これが特定のセロトニンの運搬遺伝子のうちに1つか2つの短いアレル対立遺伝子がストレスに直面すると変異しうつ病を発展させる傾向があると考えられた。しかしまだ詳細な研究をすることが重要である。実際にはこの遺伝子を持つ人で問題の無かった人々や虐待のような重要なストレスを受けても問題の無かった人々、ストレスに直面しなかった人や、うつ症がなかった人がどんなセロトニンの遺伝子を持っていたかを調べなければならない。さらに短い対立遺伝子アレルが1つか2つかを持つ人が子供のころに虐待を受けたら、人生の中でいつかもっと多くのうつ病になる可能性がある。

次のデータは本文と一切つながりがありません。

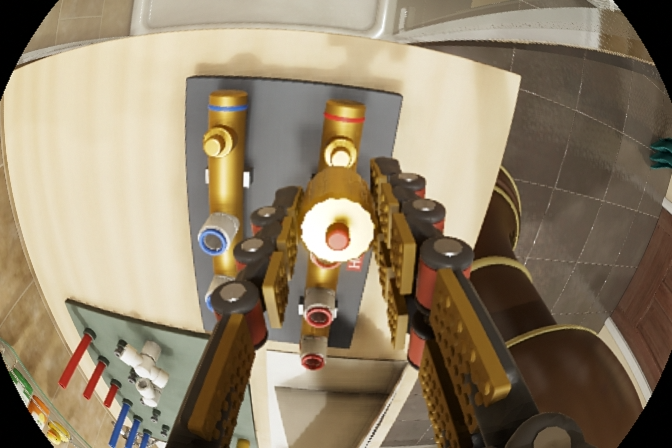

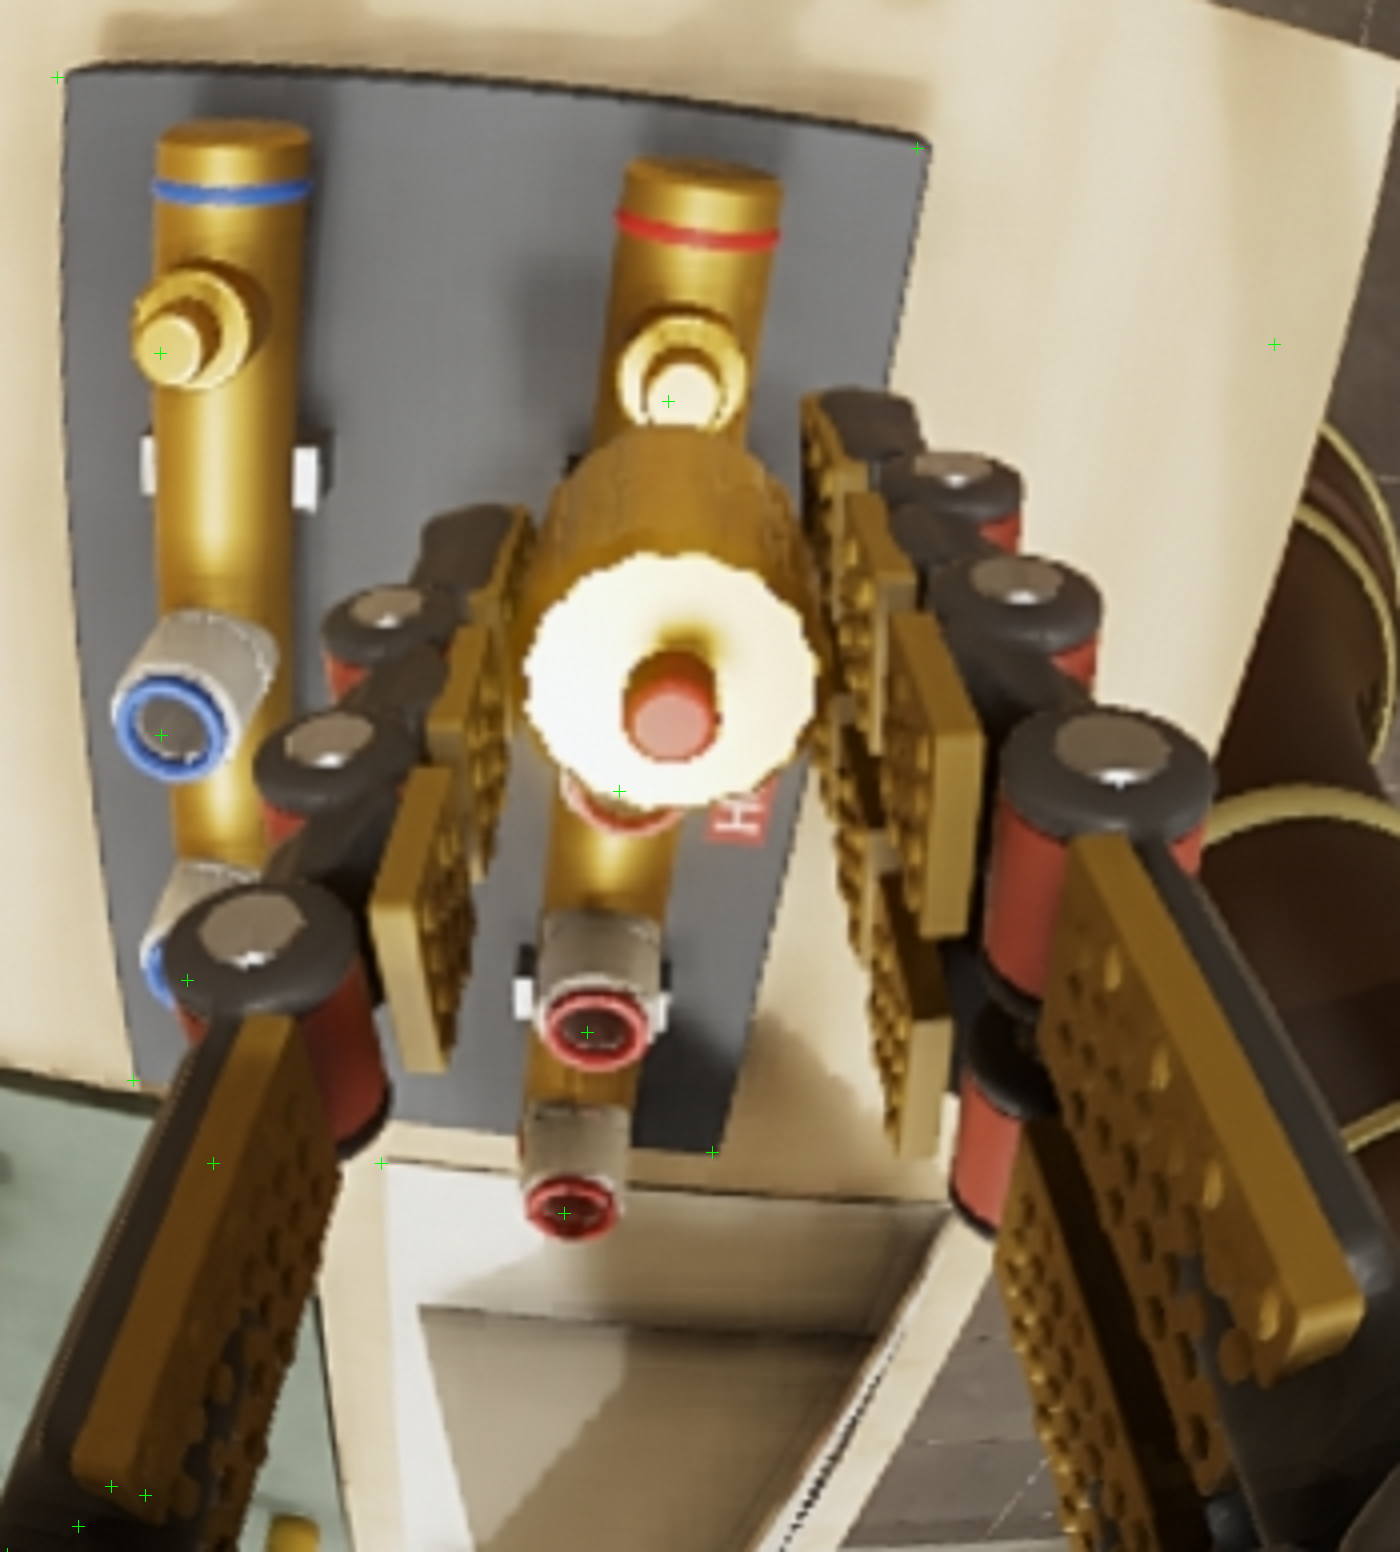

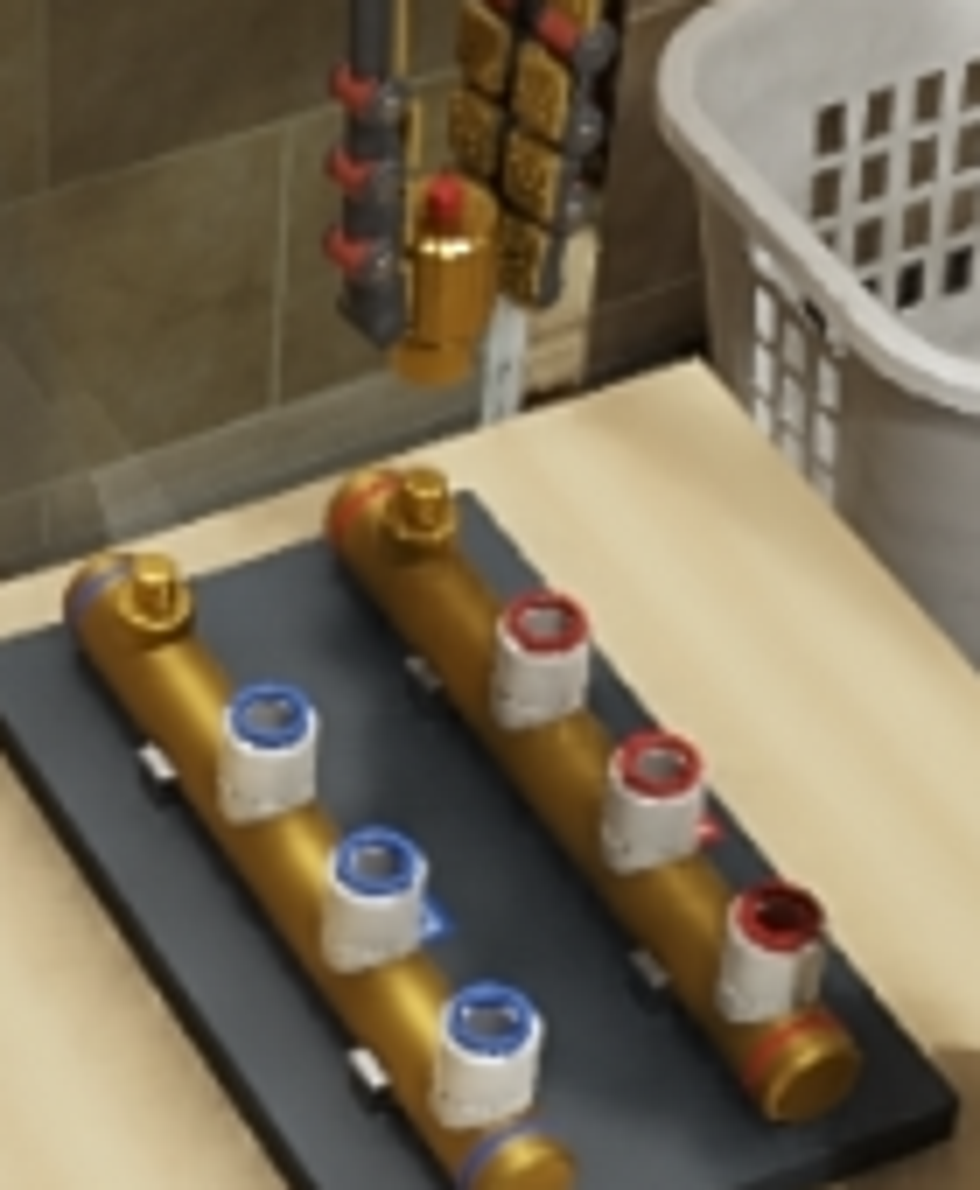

これが他のサンプルや重要なトラウマとともに複製されてきた。基本的にこの話は(4002)遺伝子の資質と重要なストレスとの交点がある人には本格的なうつ病を発生させるというものです。つまりすべての遺伝子資質がすべてのうつ病の原因になるわけではない。しかしこのセロトニンの発見は今4つの異なった研究に生かされています。かなり重要信頼できるな影響があったということです。繰り返しますが遺伝子が障害を決定しているのではないが、遺伝子とストレスの交点がこの障害の重要なリスク要因になっている。